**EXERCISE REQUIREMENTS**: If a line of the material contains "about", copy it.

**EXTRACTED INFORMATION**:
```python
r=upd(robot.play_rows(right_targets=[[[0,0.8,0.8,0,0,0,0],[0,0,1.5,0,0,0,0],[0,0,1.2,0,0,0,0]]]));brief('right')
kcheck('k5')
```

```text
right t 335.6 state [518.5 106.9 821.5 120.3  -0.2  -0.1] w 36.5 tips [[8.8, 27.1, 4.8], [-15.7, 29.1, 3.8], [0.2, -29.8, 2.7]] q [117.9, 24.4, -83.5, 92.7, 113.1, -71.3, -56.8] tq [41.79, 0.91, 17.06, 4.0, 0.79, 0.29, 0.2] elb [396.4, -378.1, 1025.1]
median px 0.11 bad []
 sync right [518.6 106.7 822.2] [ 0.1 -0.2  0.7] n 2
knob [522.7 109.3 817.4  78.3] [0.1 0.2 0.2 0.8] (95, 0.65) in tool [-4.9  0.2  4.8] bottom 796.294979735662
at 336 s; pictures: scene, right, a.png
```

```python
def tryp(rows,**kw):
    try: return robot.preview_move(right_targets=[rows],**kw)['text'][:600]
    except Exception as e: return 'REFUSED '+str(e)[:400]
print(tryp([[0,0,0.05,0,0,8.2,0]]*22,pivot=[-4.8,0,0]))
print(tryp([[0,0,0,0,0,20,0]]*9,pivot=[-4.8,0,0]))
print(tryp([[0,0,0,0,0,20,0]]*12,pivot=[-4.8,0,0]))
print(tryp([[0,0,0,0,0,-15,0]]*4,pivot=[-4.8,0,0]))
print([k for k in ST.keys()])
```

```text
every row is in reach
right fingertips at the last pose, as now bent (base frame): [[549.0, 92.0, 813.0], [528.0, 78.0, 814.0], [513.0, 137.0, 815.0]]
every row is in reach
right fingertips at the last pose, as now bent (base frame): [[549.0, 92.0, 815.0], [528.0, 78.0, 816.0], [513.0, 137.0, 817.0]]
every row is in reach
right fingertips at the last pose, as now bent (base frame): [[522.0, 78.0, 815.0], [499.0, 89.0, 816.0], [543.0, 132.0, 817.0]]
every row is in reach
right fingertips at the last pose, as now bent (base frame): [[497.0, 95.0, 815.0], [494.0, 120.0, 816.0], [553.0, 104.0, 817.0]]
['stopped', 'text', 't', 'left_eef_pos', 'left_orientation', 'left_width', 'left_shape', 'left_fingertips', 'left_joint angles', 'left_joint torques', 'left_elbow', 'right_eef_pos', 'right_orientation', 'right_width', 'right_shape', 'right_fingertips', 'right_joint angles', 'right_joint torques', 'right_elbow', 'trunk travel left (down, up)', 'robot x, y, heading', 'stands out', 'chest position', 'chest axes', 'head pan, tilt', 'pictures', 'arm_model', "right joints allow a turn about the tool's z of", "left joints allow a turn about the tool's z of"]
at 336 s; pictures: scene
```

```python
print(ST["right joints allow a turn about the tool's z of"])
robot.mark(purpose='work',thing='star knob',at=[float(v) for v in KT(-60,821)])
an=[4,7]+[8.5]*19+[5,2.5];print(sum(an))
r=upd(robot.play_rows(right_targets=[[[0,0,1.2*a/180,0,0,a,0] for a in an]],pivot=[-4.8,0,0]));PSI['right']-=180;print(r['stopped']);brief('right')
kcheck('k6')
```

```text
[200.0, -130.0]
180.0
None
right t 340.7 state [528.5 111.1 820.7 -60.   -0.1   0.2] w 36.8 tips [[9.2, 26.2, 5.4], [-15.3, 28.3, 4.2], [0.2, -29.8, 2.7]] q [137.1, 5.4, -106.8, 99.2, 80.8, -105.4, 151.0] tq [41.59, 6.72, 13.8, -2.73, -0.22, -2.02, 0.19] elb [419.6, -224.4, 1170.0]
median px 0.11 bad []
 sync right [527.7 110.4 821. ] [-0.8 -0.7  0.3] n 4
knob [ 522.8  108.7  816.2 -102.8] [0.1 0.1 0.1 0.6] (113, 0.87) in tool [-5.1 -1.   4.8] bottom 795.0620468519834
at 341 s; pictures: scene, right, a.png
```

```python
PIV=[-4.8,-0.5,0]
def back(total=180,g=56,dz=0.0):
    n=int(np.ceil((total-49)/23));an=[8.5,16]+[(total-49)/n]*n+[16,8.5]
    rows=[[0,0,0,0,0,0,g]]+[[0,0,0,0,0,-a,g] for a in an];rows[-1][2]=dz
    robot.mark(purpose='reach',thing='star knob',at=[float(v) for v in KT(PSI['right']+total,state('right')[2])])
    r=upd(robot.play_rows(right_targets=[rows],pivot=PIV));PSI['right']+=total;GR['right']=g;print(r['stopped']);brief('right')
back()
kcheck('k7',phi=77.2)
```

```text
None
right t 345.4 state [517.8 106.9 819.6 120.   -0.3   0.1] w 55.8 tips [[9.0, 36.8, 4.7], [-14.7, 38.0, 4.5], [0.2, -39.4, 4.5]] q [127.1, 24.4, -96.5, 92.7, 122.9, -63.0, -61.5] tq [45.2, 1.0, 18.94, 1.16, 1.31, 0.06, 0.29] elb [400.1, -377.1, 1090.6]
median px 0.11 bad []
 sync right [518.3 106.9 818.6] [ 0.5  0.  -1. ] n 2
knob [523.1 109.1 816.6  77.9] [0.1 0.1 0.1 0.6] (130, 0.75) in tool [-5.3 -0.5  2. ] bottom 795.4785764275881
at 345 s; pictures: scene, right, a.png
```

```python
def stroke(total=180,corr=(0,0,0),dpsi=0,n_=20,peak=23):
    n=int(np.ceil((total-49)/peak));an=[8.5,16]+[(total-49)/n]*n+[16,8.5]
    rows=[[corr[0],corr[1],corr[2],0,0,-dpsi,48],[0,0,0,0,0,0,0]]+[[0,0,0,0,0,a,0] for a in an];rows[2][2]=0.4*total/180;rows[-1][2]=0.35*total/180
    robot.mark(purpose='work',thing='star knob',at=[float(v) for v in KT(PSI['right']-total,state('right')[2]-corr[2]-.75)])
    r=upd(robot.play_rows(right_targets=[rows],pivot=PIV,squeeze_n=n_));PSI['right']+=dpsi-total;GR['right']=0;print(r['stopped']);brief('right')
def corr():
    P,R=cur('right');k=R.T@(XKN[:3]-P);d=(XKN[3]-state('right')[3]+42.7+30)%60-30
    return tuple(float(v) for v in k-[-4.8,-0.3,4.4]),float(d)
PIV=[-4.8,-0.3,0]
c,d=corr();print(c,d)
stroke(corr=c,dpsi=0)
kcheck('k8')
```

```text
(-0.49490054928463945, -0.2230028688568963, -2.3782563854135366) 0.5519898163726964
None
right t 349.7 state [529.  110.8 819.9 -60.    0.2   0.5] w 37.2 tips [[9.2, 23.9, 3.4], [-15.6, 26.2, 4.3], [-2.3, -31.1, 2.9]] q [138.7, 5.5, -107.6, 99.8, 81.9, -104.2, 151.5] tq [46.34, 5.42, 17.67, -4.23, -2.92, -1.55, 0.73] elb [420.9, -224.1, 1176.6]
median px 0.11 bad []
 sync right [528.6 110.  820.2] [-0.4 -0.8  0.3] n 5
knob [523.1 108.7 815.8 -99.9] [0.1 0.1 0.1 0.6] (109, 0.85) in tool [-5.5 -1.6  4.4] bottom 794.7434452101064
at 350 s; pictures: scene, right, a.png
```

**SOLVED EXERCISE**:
['stopped', 'text', 't', 'left_eef_pos', 'left_orientation', 'left_width', 'left_shape', 'left_fingertips', 'left_joint angles', 'left_joint torques', 'left_elbow', 'right_eef_pos', 'right_orientation', 'right_width', 'right_shape', 'right_fingertips', 'right_joint angles', 'right_joint torques', 'right_elbow', 'trunk travel left (down, up)', 'robot x, y, heading', 'stands out', 'chest position', 'chest axes', 'head pan, tilt', 'pictures', 'arm_model', "right joints allow a turn about the tool's z of", "left joints allow a turn about the tool's z of"]
print(ST["right joints allow a turn about the tool's z of"])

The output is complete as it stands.